Comment on Daily reminder that the good old days of the Empire weren't THAT good...
PugJesus@piefed.social 2 days ago
Explanation: When the awareness of the GLORY of ROME was reawakened in the Renaissance, conscience imitations of the Roman Empire by polities became common. However, as the rationalist impetus of the Enlightenment began to eclipse the cultural and material achievements of the Roman Empire, this began to fall by the wayside.
… only for the mass-idolization of the Roman Empire to be revived by right-wing nationalists in the early 20th century, who could then perceive the Roman Empire not simply as a time of cultural refinement and material marvels, but as a time of centralized and chauvinist rule over a geographically vast polity, three qualities which the dominant cultural currents had increasingly rejected in the late 19th and 20th century. Fascists, unfortunately, still attempt to appropriate Roman iconography, once common across all political leanings, to this day. It’s a near-guarantee that major political figures invoking the Roman Empire are far-right cretins, and the success of creatures like that never bodes well for a nation’s future.
… we love Rome here, but not more than we love modernity and democracy.
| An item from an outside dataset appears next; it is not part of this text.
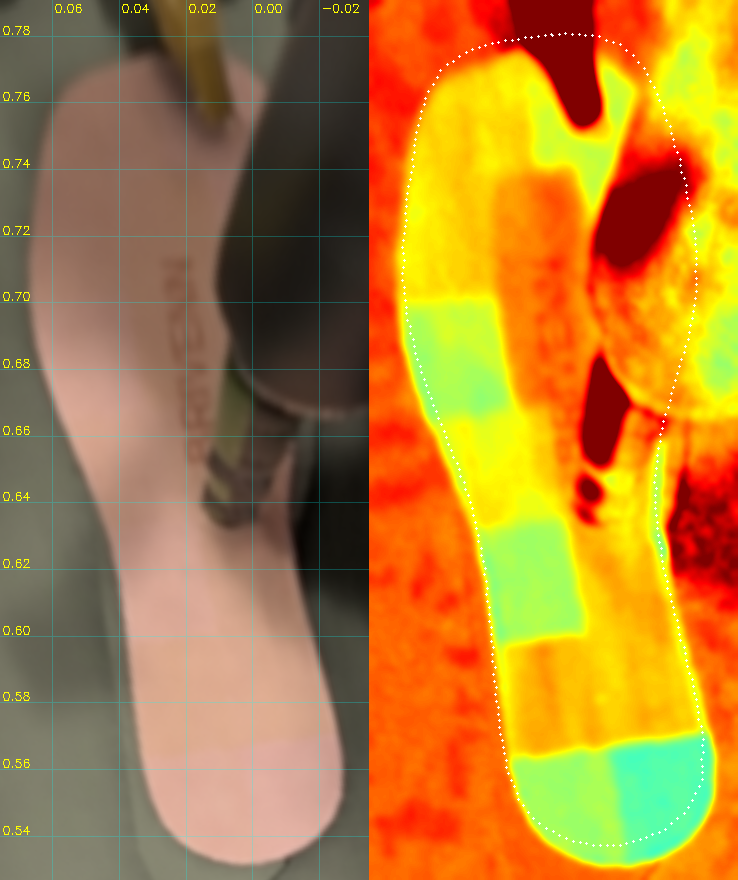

Rome was great insofar as it was better than its contemporary peers - Rome is not great in comparison to nearly any modern country.
wonderingwanderer@sopuli.xyz 1 day ago
Eh, the Romans plagiarized nearly everything from the Greeks, only replacing the gayness with chauvinism. Two stars. Out of ten.
PugJesus@piefed.social 1 day ago
Nah, the Romans were just as gay, and arguably less chauvinist, depending on how you define chauvinism. Certainly, the Romans were less sexist than the Athenians, more accepting of freedmen than any major Greek society, and more accepting of outsiders and foreign ideas.